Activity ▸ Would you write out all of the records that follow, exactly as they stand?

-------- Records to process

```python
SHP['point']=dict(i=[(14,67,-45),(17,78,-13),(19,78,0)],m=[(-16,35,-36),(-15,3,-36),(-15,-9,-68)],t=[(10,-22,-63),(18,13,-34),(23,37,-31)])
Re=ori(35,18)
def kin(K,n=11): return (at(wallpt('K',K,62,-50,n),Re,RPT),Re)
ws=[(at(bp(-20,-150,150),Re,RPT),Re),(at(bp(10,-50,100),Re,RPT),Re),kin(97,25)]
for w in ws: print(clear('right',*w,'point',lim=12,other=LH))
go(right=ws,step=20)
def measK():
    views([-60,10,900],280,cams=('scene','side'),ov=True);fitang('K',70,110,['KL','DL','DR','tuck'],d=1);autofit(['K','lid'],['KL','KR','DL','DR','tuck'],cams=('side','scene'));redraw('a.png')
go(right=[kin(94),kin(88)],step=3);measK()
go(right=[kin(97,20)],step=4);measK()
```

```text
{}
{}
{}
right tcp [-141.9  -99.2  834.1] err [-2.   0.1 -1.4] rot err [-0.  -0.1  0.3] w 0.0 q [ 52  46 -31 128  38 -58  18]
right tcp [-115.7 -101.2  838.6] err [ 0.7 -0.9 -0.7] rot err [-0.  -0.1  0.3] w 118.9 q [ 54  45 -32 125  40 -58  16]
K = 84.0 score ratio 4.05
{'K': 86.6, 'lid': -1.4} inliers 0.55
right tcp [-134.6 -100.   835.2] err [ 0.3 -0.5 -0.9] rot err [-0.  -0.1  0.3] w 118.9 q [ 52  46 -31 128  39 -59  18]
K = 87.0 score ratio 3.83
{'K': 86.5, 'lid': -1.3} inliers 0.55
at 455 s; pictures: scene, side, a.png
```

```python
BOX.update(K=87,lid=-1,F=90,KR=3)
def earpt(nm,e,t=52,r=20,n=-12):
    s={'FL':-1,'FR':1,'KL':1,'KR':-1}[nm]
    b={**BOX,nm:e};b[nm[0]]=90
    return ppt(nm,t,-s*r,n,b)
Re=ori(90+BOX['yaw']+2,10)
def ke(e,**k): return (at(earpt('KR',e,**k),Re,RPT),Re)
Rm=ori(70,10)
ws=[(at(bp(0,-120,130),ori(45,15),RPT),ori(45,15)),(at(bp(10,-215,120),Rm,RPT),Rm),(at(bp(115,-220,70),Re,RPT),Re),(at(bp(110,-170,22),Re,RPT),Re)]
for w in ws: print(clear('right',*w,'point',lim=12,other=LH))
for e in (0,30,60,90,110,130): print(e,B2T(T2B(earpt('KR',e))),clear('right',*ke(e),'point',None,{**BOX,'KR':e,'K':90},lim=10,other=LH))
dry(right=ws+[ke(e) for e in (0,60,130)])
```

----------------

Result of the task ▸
```python
SHP['point']=dict(i=[(14,67,-45),(17,78,-13),(19,78,0)],m=[(-16,35,-36),(-15,3,-36),(-15,-9,-68)],t=[(10,-22,-63),(18,13,-34),(23,37,-31)])
Re=ori(35,18)
def kin(K,n=11): return (at(wallpt('K',K,62,-50,n),Re,RPT),Re)
ws=[(at(bp(-20,-150,150),Re,RPT),Re),(at(bp(10,-50,100),Re,RPT),Re),kin(97,25)]
for w in ws: print(clear('right',*w,'point',lim=12,other=LH))
go(right=ws,step=20)
def measK():
    views([-60,10,900],280,cams=('scene','side'),ov=True);fitang('K',70,110,['KL','DL','DR','tuck'],d=1);autofit(['K','lid'],['KL','KR','DL','DR','tuck'],cams=('side','scene'));redraw('a.png')
go(right=[kin(94),kin(88)],step=3);measK()
go(right=[kin(97,20)],step=4);measK()
```

```text
{}
{}
{}
right tcp [-141.9  -99.2  834.1] err [-2.   0.1 -1.4] rot err [-0.  -0.1  0.3] w 0.0 q [ 52  46 -31 128  38 -58  18]
right tcp [-115.7 -101.2  838.6] err [ 0.7 -0.9 -0.7] rot err [-0.  -0.1  0.3] w 118.9 q [ 54  45 -32 125  40 -58  16]
K = 84.0 score ratio 4.05
{'K': 86.6, 'lid': -1.4} inliers 0.55
right tcp [-134.6 -100.   835.2] err [ 0.3 -0.5 -0.9] rot err [-0.  -0.1  0.3] w 118.9 q [ 52  46 -31 128  39 -59  18]
K = 87.0 score ratio 3.83
{'K': 86.5, 'lid': -1.3} inliers 0.55
at 455 s; pictures: scene, side, a.png
```

```python
BOX.update(K=87,lid=-1,F=90,KR=3)
def earpt(nm,e,t=52,r=20,n=-12):
    s={'FL':-1,'FR':1,'KL':1,'KR':-1}[nm]
    b={**BOX,nm:e};b[nm[0]]=90
    return ppt(nm,t,-s*r,n,b)
Re=ori(90+BOX['yaw']+2,10)
def ke(e,**k): return (at(earpt('KR',e,**k),Re,RPT),Re)
Rm=ori(70,10)
ws=[(at(bp(0,-120,130),ori(45,15),RPT),ori(45,15)),(at(bp(10,-215,120),Rm,RPT),Rm),(at(bp(115,-220,70),Re,RPT),Re),(at(bp(110,-170,22),Re,RPT),Re)]
for w in ws: print(clear('right',*w,'point',lim=12,other=LH))
for e in (0,30,60,90,110,130): print(e,B2T(T2B(earpt('KR',e))),clear('right',*ke(e),'point',None,{**BOX,'KR':e,'K':90},lim=10,other=LH))
dry(right=ws+[ke(e) for e in (0,60,130)])
```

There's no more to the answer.